Veronica Falls : Waiting for Something to Happen
Turning 20 is both an exhilarating experience and a terrifying milestone. Like any birthday, most of its significance (or lack thereof) boils down to your subjective understanding and what you make of it. For some, 20 is just another year closer to the long-anticipated 21, an irksome stopgap between adolescence and alcoholic bliss. However, its objective meaning is impossible to ignore: though common law regards a person as an adult once they turn 18, the real psychological shift — the personal understanding that you are an adult — occurs at 20. Again, what this means to each individual will vary, but a thoughtful person would hard-pressed to claim that they aren’t the least bit scared, timid, or uncertain on the eve of their impending adult life. For this author, who is, himself, rapidly approaching this daunting age, the mixture of feelings that the transition into adulthood prompts is a truly diverse cocktail. Maybe that is why I’m stricken so strongly by Veronica Falls’ sophomore album, Waiting for Something To Happen, which deals quite poignantly with this liminal period of young adulthood. Or maybe it’s just one of the better albums I’ve heard this year.
The title of the album, appropriately, gives a good, primary indication of what this album is about, evoking the vague and anxious doldrums of the late teens/early 20s. This sense of “teenage wasteland,” or the pensive existence that accompanies the culmination of maturity, permeates the album; due to this, Waiting For Something to Happen bears no small influence from ’80s alternative artists such as The Replacements (especially their 1984 album Let it Be) and Hüsker Dü. Needless to say, these sensibilities distinguish WFSTH from Veronica Falls’ excellent self-titled debut. That’s not the only difference here, though. In fact, this album is far different than Veronica Falls, from top to bottom.

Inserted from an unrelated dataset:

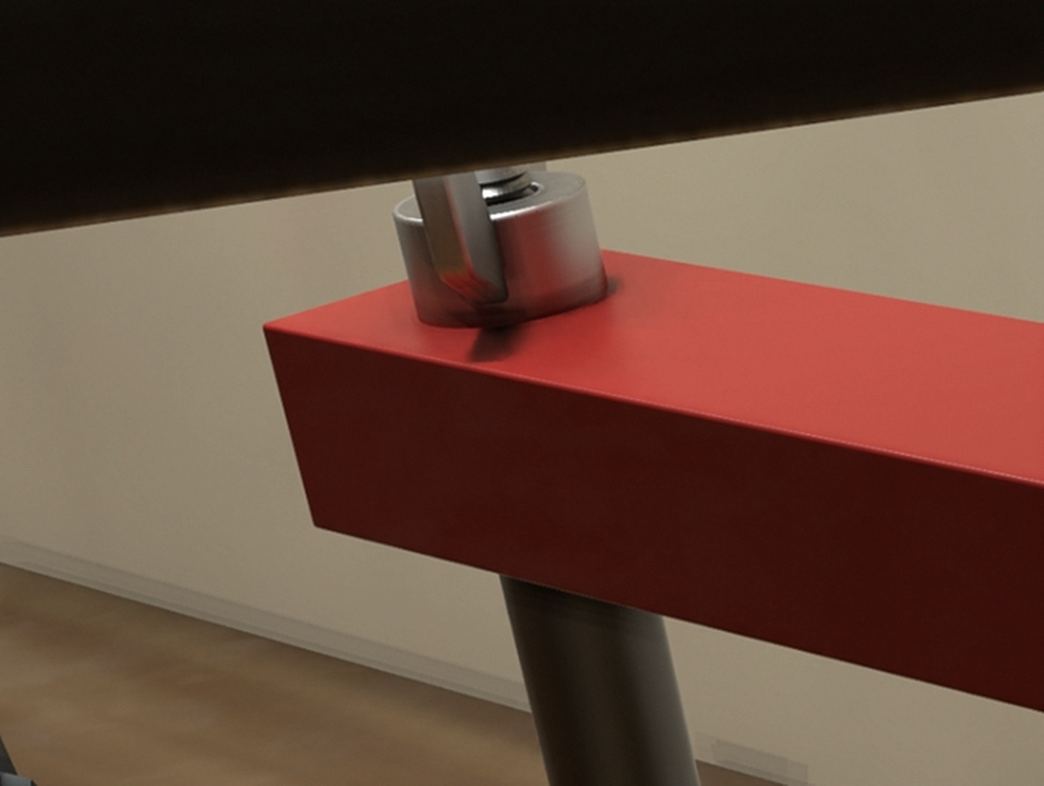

The subject matter (already touched on briefly) has moved on from the gothic and macabre elocution that earned them the descriptor of “goth pop” in 2011. Now, instead of songs like “Found Love In A Graveyard” and “Beachy Head” — which features singer Roxanne Clifford delivering the lines “White cliffs coming to a raging sea / Riptide’s gonna push the life of me / I’m gonna miss you / When you’re gone” — Veronica Falls is writing tracks such as “Teenage” and “Everybody’s Changing” from a more earnest, autobiographical standpoint. For example, contrast the above sampling from “Beachy Head” with the chorus of “Teenage”: “Driving late at night / I let you listen to the music you like / Then I’ll drop you home.” These direct, sentimental lyrics may, on paper, seem to belie the interests that Veronica Falls displayed on their last album, but there is no mistaking the sincerity in their music. These emotions are for real, guys. And Veronica Falls is better off for it. Again, their debut album was extraordinary, but the expressive beauty of Waiting For Something To Happen shows that Veronica Falls handles the complexities of life and human interaction much better than death.

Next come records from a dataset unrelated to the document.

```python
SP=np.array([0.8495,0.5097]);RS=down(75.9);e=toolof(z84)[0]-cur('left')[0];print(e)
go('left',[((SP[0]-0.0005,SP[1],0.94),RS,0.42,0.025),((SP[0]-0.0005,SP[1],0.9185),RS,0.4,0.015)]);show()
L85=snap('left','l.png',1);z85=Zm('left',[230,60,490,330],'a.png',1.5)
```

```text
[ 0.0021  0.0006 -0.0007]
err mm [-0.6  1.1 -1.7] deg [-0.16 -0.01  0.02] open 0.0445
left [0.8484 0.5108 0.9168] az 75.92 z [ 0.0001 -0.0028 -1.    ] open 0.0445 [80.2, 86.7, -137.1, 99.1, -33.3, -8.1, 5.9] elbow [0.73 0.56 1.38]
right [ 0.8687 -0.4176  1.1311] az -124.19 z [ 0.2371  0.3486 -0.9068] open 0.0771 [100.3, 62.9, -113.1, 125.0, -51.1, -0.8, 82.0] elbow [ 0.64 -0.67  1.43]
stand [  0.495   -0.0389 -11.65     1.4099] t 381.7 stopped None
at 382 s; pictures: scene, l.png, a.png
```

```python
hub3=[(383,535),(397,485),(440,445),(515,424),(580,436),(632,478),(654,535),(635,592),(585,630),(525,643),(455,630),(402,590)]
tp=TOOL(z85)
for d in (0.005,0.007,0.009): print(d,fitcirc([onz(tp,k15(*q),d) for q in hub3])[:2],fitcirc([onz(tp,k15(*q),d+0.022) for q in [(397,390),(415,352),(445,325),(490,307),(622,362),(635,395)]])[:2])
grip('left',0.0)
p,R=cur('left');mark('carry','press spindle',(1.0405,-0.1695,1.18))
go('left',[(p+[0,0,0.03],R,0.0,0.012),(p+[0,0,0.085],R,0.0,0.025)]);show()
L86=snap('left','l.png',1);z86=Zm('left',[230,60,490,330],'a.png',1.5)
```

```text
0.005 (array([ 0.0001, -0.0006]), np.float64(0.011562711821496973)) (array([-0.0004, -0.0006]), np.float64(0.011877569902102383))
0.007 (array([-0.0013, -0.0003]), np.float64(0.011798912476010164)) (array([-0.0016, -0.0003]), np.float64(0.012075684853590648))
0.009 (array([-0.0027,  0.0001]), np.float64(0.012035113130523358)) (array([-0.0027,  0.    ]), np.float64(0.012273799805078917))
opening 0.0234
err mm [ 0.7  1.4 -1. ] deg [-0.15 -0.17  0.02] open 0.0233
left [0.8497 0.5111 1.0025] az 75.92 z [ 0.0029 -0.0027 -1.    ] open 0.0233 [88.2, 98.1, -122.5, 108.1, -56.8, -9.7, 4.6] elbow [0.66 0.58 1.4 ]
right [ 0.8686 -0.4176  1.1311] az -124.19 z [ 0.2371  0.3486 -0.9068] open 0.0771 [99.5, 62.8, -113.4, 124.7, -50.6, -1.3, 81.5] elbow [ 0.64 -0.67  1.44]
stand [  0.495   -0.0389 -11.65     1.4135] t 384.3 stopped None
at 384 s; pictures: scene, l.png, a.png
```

The musical channels that they utilize to express themselves are better here, too: gone are the post-punk angularity and overwhelming Pixies influence of Veronica Falls; instead, VF takes cues here from the ’80s and ’60s, incorporating jangle pop elements reminiscent of R.E.M., such as clean, dual-guitar interplay, and pitch-perfect vocal harmonies (the impeccability of which echo The Beach Boys and The Zombies). Luckily, their technical chops have sharpened with their songwriting skill, which, along with actually being able to record in a studio, allows them to execute their harmony and counterpoint deftly. Hell, the euphony here is so strong that you couldn’t really even call this a “noise pop” record (a classification which some deemed Veronica Falls to fit into); indeed, the only spot of dissonance on the album comes in the brief guitar squealing at the onset of “My Heart Beats.”

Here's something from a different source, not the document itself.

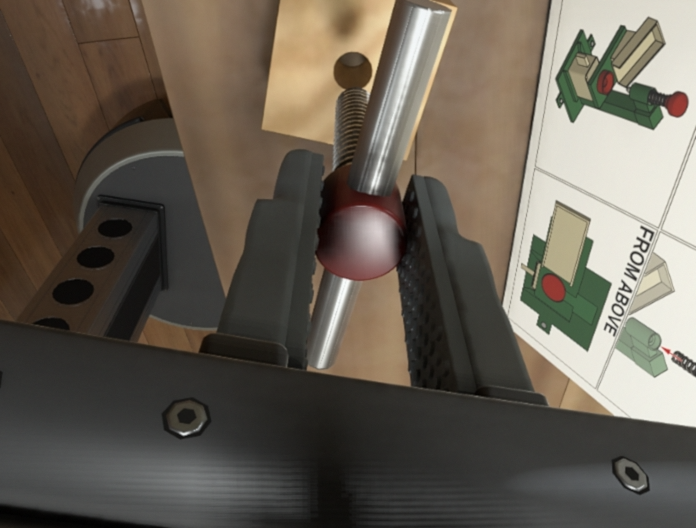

This shift in priorities doesn’t benefit every aspect of the music, however. As a percussion enthusiast, I must point out to my comrades that the drumming here has taken a much less dynamic approach. While the rhythm sections on WFSTH still maintain Veronica Falls’ signature drive, the busy (in a good way) and engaging drums of Patrick Doyle have been marginalized and simplified to allow the fantastic male-female vocal harmonies to take center stage. I would normally find this shift into more standard “pop drumming” lamentable, but the fact that it actually works for these songs lessens the sting of what is probably the main fault in the album.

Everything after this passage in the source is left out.